I wrote The Midwife’s Apprentice in part because I wondered about these things, about courage and persistence, identity and responsibility, compassion and kindness and belonging. How could I know them if I didn’t write about them?

Many reviewers have mentioned my “gutsy girls.” I was not a “gutsy girl” growing up, and I never found models of such girls in the books

available to me. But as we are what we eat and hear and experience, so too we are what we read. This, too, is why I write what I do, about gutsy girls— strong young women who in one way or another take responsibility for their own lives; about tolerance, thoughtfulness, and caring; about choosing what is life-affirming and generous; about the certainty of failure and the need for perseverance.

Of all my books, The Midwife’s Apprentice has made most clear the important part readers as well as writers play in the creation of a book. Readers have asked me about the womb symbols, the numerous birth metaphors, and the significance of the number three in the book. What?
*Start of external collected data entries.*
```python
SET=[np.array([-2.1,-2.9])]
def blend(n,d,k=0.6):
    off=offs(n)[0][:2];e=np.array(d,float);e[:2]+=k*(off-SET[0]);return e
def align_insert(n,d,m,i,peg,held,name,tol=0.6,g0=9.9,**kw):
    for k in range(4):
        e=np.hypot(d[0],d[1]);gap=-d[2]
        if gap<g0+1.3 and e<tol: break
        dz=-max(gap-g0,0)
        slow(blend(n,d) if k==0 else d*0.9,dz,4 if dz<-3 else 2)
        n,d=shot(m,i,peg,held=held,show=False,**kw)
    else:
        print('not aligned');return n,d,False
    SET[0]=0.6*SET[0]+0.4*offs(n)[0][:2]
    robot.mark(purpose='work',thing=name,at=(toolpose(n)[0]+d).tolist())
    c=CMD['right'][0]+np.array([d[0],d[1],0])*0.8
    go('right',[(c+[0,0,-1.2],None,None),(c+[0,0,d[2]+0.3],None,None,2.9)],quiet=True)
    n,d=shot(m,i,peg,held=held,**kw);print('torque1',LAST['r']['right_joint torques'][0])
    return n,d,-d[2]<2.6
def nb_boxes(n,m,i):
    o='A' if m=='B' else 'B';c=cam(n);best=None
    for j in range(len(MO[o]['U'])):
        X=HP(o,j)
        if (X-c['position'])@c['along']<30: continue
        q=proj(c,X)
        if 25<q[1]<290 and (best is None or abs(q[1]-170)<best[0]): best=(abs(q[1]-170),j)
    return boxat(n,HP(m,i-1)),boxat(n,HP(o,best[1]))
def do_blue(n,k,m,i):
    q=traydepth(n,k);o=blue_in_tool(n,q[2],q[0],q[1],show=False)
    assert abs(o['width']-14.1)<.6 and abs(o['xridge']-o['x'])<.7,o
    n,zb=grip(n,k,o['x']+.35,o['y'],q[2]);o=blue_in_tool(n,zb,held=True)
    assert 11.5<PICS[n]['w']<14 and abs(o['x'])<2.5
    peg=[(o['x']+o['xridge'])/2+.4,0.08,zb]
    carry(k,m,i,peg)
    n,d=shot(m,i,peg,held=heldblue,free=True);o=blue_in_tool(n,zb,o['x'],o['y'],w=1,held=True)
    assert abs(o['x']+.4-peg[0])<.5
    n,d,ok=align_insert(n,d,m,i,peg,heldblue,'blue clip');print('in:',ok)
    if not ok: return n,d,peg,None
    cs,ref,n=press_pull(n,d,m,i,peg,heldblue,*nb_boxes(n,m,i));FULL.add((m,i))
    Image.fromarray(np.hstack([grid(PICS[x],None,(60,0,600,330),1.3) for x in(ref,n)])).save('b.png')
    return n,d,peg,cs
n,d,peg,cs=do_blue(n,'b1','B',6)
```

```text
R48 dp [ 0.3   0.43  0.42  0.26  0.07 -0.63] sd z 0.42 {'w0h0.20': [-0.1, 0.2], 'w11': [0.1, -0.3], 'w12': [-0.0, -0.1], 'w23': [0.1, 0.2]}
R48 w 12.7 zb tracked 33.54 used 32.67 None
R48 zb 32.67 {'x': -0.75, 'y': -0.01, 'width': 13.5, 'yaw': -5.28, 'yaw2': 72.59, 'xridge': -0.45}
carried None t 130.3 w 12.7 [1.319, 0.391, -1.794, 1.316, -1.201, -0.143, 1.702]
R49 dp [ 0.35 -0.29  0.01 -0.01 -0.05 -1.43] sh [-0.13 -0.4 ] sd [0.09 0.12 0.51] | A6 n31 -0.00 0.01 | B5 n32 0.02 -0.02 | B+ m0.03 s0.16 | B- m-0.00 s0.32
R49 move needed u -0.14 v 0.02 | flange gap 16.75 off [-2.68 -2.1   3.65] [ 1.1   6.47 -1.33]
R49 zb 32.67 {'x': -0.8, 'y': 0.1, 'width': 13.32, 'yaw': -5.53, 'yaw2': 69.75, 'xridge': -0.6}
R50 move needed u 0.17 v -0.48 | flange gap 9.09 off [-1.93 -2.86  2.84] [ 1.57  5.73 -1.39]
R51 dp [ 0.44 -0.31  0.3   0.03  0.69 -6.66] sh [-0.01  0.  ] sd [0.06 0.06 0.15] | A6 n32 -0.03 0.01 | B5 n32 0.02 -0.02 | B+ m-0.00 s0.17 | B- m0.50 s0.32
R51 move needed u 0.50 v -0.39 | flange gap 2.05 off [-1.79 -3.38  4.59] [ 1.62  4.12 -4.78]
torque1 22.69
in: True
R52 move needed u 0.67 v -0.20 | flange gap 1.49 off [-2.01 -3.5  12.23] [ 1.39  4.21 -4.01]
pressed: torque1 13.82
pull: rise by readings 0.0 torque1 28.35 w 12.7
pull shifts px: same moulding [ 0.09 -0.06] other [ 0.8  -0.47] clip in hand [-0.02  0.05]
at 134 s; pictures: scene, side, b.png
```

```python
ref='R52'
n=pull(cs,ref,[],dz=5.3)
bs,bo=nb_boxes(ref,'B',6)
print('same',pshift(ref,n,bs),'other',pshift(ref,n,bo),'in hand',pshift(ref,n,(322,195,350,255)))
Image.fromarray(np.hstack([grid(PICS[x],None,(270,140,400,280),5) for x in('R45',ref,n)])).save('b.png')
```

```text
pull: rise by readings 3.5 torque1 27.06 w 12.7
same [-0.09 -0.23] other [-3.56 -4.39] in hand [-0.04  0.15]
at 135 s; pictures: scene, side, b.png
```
Where? I am confounded—I did not consciously include any symbols or metaphors, but readers found them, and if I go back and reread, there they are. Once again, writer and reader are, as has been said, each on one side of the pencil.

At a signing, a five-year-old girl approached me. Her mother had just read the book to her and her two older sisters. “The book is all about a cat,” the girl said. She told me what the cat did and said in this book, to her not about a midwife or her apprentice, but about a cat. And I told her that Lobelia, my own orange cat, sat on my lap while I wrote about Alyce and Purr, and sometimes she walked across the keyboard, adding her own words to mine.

The next year I received a letter from a high school English as a Second Language class, seniors from other countries—some homeless—who had read The Midwife’s Apprentice and related to the story of a girl searching for a place in the world. They sent me a class photo. There they were, seventeen years old: girls with teased hair and eye makeup, six-foot-tall

boys with mustaches, all holding up their copies of Alyce’s story and smiling. They are all Alyce, seeking their name, their way, their place in this world so new to them.

How do I feel about The Midwife’s Apprentice now, nearly twenty years later? I am proud of its simplicity and its wisdom. I often cite it as my

favorite of my books because its creation gave me less trouble than my other titles. I love the character of Alyce—skinny, big-eyed, and hopeful— and the smart, independent, but tender Purr, an amalgam of all my beloved cats. And I still love what the book says about being in the world. My first draft ended with a despondent Alyce, having failed in a difficult delivery, leaving the midwife and the village to make a new life somewhere else. It soon became obvious that Alyce had to return to the village to confront her failure, to try again until she succeeds with courage, tenacity, and hope—as we all must. For Alyce’s story is also my story, and your story, despite our not sleeping on a dung heap. I hope you enjoy it.